Утро началось с небольшого дождика, который будто бы случайно высыпался из тучи, как из прохудившегося мешка. Юг, обычно скупой на любое проявление осадков, сегодня расщедрился, отчего деревья выглядели глянцево-зелеными, словно их только что покрасили. В неровностях дорог собрались небольшие лужи, в которые так и норовили наступить неугомонные дети, а женщинам приходилось придерживать юбки, чтобы подол не превратился в мокрое месиво. В воздухе пахло свежестью, пыль, притоптанная влагой, улеглась, а сам город казался умытым и сияющим.
Элестиа Гамель как раз хозяйничала на кухне, когда в комнату вошел Инхир. Выглядел ее супруг не лучшим образом, так как к полуночи успел опустошить едва ли не все запасы виноградной настойки, хранившейся в доме. Его рыжие волосы были еще спутаны после сна, а на теле красовалась все та же вчерашняя рубашка, в которой он завалился в постель.
— Извини за вчерашнее, — произнес он, наливая в стакан холодной воды. — Мне жаль, что вчера тебе пришлось лицезреть пьяную свинью, которая не в состоянии ни говорить, ни уж тем более думать.
— Мне повезло, что мой супруг в отличие от большинства предпочитает завалиться спать, нежели дебоширить на улице, — ответила женщина и чуть улыбнулась уголком губ.

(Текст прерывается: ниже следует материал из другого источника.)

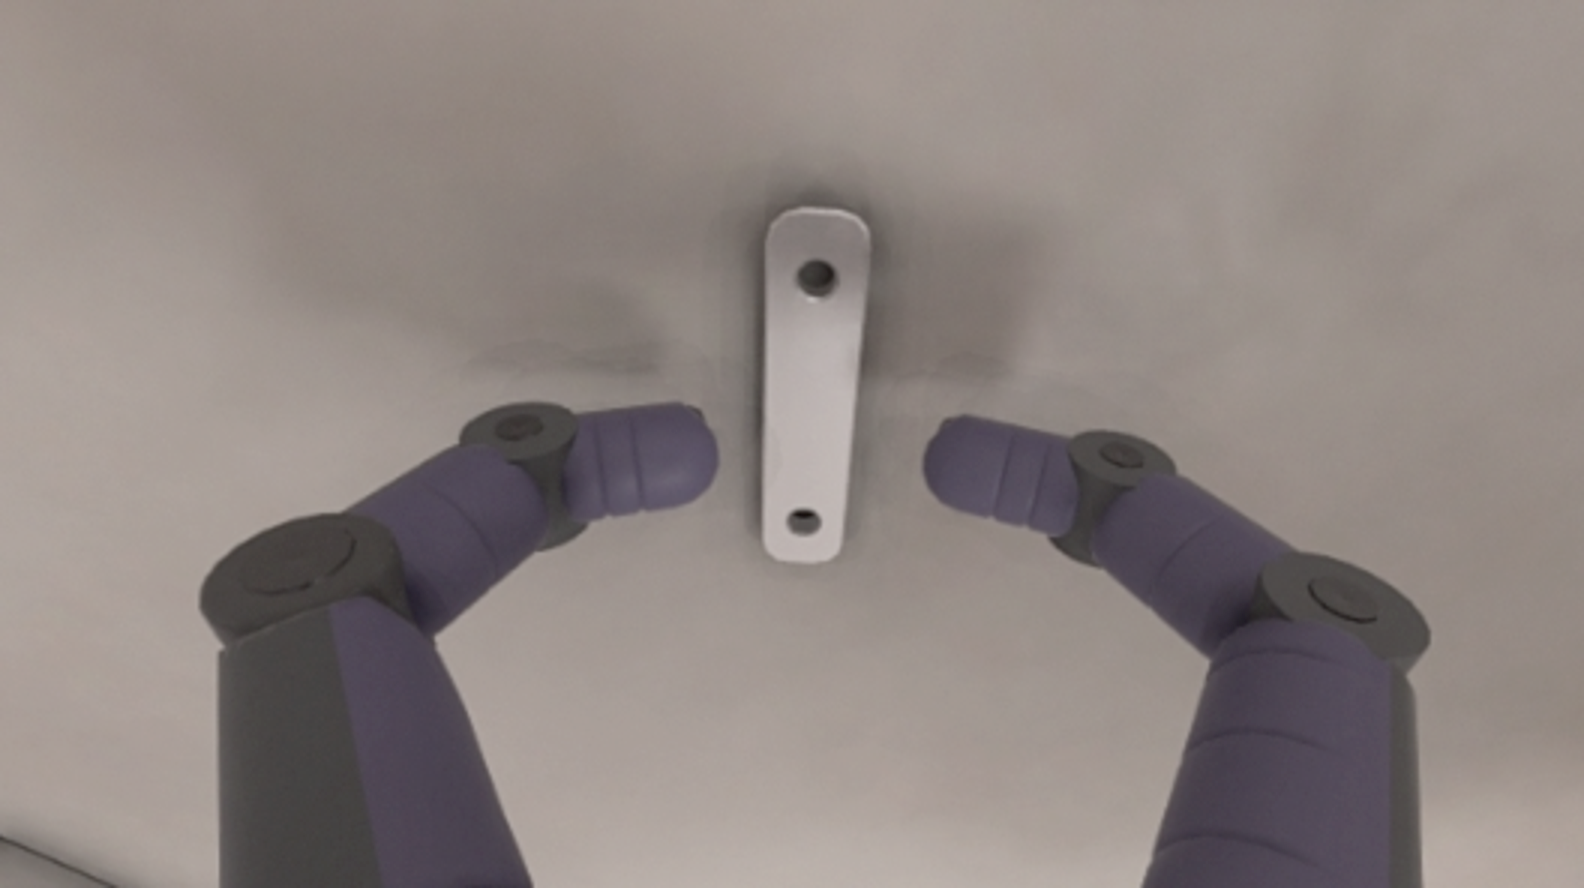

Элестии недавно исполнилось тридцать девять лет, однако выглядела она довольно молодо, отчего люди не давали ей и тридцати. Она была высокой и худенькой, с выразительными карими глазами, смуглой кожей и темными длинными волосами. Некоторые друзья Инхира подтрунивали над ним, мол, совершенно не кормит жену, хотя сам уже в области живота отрастил небольшие запасы.
Надо признаться, Гамель гордился своей супругой: она была красива, умна и умела вести себя в обществе, не имея при этом никакого образования. Элестиа даже читала с трудом, но, глядя на нее, Родон Двельтонь как-то сказал Инхиру, что можно знать дюжину языков, арифметику и даже какие-то заклинания, но при этом оставаться дураком, а можно быть сдержанным, внимательным и чутким, и от этого быть самым мудрым человеком на земле.

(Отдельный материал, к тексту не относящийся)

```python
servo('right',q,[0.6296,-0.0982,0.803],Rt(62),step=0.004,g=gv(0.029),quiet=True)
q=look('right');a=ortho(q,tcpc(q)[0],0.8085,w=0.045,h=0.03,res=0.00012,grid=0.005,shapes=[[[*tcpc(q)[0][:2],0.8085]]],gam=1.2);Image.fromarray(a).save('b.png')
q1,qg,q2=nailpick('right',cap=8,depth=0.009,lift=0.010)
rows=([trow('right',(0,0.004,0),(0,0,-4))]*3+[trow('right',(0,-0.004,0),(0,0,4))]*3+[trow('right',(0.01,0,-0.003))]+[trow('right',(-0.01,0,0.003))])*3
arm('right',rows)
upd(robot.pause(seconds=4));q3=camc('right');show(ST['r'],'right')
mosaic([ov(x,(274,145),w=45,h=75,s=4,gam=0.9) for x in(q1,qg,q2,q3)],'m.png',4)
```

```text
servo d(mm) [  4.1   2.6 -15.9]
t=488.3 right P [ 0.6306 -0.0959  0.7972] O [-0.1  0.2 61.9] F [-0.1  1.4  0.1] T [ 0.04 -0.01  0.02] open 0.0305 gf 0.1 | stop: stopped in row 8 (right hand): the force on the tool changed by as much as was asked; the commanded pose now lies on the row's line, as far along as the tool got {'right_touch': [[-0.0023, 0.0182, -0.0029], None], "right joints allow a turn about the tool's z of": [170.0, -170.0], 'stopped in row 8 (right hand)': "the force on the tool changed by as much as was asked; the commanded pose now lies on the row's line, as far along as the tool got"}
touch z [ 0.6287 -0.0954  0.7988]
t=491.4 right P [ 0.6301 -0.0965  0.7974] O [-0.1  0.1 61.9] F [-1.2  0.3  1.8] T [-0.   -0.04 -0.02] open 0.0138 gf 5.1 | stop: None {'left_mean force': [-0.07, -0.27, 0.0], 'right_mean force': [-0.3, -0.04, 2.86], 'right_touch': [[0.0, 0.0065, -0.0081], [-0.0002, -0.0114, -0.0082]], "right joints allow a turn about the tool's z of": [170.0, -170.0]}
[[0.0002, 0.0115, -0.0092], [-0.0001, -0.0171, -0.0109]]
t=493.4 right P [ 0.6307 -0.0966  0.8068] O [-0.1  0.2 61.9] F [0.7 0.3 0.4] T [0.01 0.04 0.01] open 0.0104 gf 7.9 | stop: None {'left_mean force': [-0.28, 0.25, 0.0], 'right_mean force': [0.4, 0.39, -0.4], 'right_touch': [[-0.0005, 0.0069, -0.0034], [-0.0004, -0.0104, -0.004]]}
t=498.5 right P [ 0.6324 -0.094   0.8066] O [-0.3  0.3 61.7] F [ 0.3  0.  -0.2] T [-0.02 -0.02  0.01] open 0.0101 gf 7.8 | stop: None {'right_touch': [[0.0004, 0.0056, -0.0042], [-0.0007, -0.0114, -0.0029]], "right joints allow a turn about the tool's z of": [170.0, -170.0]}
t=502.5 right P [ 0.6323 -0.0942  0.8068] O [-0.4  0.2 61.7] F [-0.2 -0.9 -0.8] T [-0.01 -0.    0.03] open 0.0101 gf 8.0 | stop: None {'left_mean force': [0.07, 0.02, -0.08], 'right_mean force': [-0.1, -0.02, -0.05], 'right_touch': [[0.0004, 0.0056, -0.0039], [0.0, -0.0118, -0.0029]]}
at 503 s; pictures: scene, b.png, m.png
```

До того, как Инхир сделался начальником стражи, Элестиа работала ткачихой, но нынешнее жалованье супруга позволило ей оставить свое прежнее занятие и заниматься только хозяйством. Свободное время госпожа Гамель любила проводить у Овераны Симь, где обучалась искусству шитья. Обе женщины были подругами, и, если Амбридия Бокл и Матильда Жикирь являли собой лишь подобие этого слова, то дружба Элестии и Овераны основывалась на искренней симпатии. До сегодняшнего дня.
Этим утром, встретившись на рыночной площади, госпожа Симь отвела взгляд, сделав вид, что не слышит приветствия подруги. Так же повели себя Сантария Крэвель, Дарайа Ливард, Жаок Джиль и, что особенно поразило Элестию, Колокольчик, который своей болтливостью мог замучить до смерти даже глухого. Заглянув в лавку пекаря, женщина заметила, как поспешно от нее отвернулась пожилая госпожа Саторг, а сам Ронди быстро вручил Элестии буханку хлеба и бросился к другому покупателю. Обычно этот мужчина был приветлив и улыбчив, но сегодня город словно подменили. Казалось, дождик смыл маски с лиц некоторых горожан, отчего взгляд их сделался холодным, а улыбка — натянутой.

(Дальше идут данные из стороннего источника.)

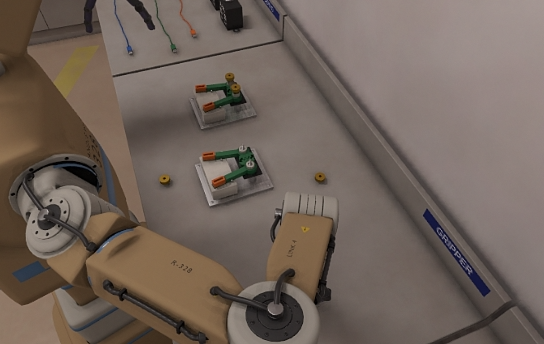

Элестиа покинула рыночную площадь в спешке, чувствуя, как ее охватывает дрожь. Когда Гамель нервничала, она не могла скрывать свои эмоции, поэтому предпочла поскорее скрыться за стенами собственного дома. Женщина прекрасно понимала, чем вызвана такая перемена, и теперь, дождавшись на кухне своего супруга, решила поговорить с ним за завтраком начистоту. Благо Инхир первым начал этот неприятный разговор.
— Что говорят в городе? — тихо поинтересовался он и, отщипнув кусок теплой лепешки, отправил его в рот.
— Всякое, — уклончиво ответила Элестиа. Но от мужа не укрылась перемена в ее лице. Женщина опустила глаза, не выдержав пронзительного взгляда голубых глаз Инхира.
— Тебя кто-то обидел? — в голосе Гамеля послышались металлические нотки, и Элестиа тут же поспешила разубедить его.
— Напротив, все подчеркнуто вежливы. Однако в глаза никто не глядит, словно я ведьма какая-то. Раньше мне прогулка по рыночной площади была в радость, а сегодня я бежала, не смея оглянуться. Мои подруги не пожелали приветствовать меня. Сделали вид, что не услышали моего голоса. Даже пекарь, казалось, стремился поскорее отделаться, хотя в ту минуту из посетителей у него были только я да госпожа Саторг.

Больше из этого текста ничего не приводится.